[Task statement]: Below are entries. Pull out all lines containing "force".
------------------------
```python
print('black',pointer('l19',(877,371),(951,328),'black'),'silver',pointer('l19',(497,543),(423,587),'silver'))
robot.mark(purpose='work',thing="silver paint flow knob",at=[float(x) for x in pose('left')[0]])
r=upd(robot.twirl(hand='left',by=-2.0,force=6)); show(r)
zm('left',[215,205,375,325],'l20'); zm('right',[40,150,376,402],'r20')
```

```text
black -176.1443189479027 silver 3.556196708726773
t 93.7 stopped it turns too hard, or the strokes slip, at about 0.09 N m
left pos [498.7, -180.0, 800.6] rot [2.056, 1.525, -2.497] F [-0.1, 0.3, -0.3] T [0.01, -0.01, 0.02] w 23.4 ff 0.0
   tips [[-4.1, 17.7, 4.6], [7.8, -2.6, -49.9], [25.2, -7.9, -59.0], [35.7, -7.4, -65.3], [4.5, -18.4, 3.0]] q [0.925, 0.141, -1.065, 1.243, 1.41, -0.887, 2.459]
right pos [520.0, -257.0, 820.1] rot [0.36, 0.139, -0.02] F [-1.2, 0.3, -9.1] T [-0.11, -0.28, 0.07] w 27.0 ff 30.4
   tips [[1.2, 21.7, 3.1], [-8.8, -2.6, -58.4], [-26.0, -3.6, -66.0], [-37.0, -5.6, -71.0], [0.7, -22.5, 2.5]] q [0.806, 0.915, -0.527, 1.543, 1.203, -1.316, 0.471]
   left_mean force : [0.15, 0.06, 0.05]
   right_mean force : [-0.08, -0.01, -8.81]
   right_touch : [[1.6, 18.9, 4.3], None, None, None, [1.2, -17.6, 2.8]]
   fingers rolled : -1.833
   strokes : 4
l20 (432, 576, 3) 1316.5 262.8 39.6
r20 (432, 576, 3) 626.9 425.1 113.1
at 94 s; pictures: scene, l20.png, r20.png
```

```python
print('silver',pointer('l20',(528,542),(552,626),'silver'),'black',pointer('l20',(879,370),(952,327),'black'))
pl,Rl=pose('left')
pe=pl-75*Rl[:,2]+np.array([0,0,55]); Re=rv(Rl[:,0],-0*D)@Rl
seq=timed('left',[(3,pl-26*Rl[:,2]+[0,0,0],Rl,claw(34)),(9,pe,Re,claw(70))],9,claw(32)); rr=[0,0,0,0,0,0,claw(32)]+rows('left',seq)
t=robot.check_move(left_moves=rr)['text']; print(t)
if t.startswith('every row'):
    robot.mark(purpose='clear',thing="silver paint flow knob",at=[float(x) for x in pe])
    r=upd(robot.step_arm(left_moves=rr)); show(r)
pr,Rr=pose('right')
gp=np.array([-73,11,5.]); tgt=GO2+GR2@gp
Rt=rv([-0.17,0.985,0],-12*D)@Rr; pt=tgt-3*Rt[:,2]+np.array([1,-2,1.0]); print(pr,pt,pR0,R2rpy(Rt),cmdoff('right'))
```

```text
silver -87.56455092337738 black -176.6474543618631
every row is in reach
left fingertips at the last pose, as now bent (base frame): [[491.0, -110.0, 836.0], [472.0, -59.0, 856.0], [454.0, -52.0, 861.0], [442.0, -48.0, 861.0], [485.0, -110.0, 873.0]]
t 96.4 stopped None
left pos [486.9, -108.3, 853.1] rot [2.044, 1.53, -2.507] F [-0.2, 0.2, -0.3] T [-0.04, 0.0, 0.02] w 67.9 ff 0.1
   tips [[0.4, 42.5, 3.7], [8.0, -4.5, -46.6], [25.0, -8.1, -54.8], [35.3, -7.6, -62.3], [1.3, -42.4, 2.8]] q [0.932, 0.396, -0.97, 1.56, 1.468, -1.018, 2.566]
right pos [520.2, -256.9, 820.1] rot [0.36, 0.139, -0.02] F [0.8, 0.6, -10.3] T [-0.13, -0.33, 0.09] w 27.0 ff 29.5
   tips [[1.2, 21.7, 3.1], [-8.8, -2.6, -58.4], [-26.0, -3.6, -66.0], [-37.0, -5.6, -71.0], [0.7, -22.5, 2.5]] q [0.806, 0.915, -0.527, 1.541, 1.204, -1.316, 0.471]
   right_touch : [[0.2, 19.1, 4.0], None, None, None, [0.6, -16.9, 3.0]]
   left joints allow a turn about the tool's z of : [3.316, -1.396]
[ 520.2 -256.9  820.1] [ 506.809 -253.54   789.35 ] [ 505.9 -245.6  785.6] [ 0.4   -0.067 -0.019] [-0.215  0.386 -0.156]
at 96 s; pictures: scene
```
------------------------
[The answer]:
r=upd(robot.twirl(hand='left',by=-2.0,force=6)); show(r)
   left_mean force : [0.15, 0.06, 0.05]
   right_mean force : [-0.08, -0.01, -8.81]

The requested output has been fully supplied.